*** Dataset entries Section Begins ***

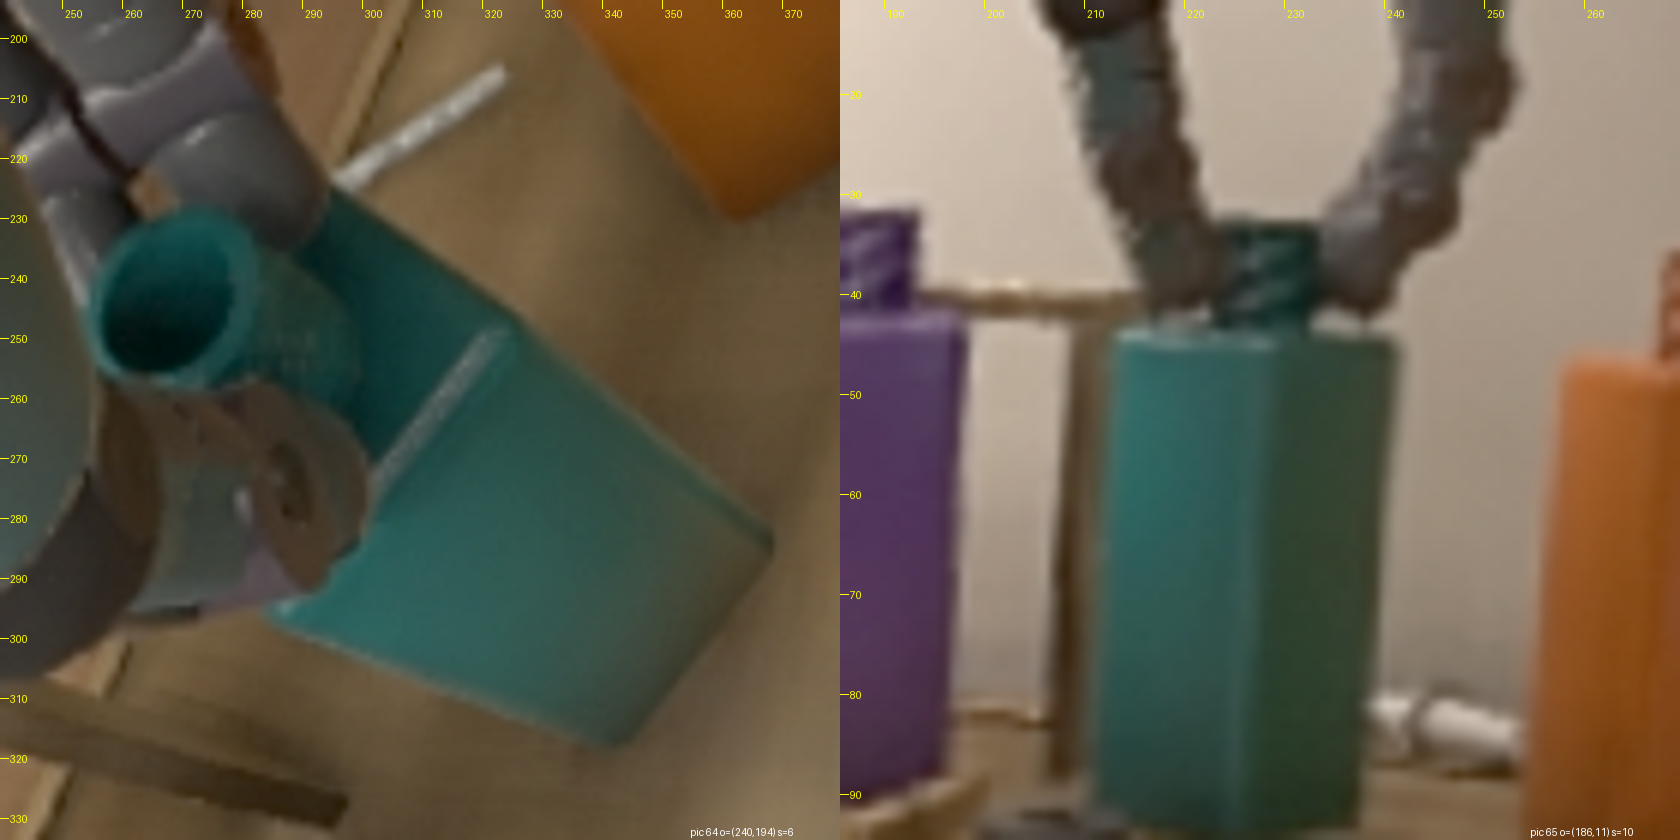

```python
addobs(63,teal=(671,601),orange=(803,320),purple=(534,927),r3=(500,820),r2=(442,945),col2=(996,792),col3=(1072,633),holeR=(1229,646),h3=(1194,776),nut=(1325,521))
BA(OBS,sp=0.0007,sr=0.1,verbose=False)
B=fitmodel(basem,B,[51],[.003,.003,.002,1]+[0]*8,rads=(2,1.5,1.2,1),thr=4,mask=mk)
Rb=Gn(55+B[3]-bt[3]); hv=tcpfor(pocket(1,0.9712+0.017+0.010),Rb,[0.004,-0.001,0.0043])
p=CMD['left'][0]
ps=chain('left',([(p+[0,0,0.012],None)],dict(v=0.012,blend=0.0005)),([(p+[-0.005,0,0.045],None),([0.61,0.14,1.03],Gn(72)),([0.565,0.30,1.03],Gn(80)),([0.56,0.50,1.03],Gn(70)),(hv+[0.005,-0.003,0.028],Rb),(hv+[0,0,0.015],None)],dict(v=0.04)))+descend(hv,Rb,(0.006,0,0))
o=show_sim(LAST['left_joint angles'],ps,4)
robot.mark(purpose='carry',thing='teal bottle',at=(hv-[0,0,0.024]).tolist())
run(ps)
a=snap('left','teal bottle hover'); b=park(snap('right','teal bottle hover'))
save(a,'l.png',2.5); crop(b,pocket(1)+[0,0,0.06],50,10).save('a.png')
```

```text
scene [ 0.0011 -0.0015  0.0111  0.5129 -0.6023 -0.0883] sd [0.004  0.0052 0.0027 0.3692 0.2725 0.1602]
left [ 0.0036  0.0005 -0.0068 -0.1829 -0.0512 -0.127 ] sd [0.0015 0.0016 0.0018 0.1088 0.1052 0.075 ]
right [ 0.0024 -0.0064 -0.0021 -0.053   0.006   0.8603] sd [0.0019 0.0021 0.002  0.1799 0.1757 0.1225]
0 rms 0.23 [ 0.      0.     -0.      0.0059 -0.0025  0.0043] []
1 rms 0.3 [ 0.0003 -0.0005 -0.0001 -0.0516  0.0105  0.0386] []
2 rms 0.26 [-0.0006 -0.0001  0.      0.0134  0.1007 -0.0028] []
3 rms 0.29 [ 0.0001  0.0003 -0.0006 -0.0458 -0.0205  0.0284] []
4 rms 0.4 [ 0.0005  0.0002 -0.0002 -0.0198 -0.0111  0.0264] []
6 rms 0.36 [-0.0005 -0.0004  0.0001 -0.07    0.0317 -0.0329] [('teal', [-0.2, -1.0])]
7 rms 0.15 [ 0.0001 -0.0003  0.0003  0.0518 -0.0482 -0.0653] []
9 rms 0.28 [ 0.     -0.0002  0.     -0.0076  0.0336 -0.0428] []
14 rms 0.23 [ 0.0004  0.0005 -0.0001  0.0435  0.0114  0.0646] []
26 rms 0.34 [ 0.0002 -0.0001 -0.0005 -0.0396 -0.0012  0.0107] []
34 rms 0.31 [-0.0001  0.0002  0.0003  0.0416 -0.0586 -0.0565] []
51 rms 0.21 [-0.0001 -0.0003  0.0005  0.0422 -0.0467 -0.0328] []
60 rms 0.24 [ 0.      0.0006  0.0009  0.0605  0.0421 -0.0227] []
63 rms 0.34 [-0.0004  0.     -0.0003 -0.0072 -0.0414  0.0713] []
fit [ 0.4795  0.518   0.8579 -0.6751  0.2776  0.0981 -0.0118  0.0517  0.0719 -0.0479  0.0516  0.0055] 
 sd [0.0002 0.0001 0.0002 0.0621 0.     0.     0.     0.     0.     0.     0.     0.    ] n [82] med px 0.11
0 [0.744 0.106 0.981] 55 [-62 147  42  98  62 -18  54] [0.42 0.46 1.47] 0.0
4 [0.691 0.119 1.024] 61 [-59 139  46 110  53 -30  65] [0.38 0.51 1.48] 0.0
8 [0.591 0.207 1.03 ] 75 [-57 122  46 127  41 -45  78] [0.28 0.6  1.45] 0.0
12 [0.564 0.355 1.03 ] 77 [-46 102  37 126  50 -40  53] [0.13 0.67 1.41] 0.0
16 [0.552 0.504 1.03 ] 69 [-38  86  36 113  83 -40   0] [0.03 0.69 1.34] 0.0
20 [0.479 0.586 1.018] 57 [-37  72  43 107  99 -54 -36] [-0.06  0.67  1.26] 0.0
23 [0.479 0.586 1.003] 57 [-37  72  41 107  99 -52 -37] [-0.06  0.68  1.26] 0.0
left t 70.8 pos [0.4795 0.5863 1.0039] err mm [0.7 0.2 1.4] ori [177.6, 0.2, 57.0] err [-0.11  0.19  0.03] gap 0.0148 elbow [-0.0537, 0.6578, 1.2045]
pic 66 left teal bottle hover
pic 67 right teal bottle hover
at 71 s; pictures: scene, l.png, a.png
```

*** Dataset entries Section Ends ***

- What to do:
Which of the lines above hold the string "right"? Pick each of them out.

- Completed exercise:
a=snap('left','teal bottle hover'); b=park(snap('right','teal bottle hover'))
right [ 0.0024 -0.0064 -0.0021 -0.053   0.006   0.8603] sd [0.0019 0.0021 0.002  0.1799 0.1757 0.1225]
pic 67 right teal bottle hover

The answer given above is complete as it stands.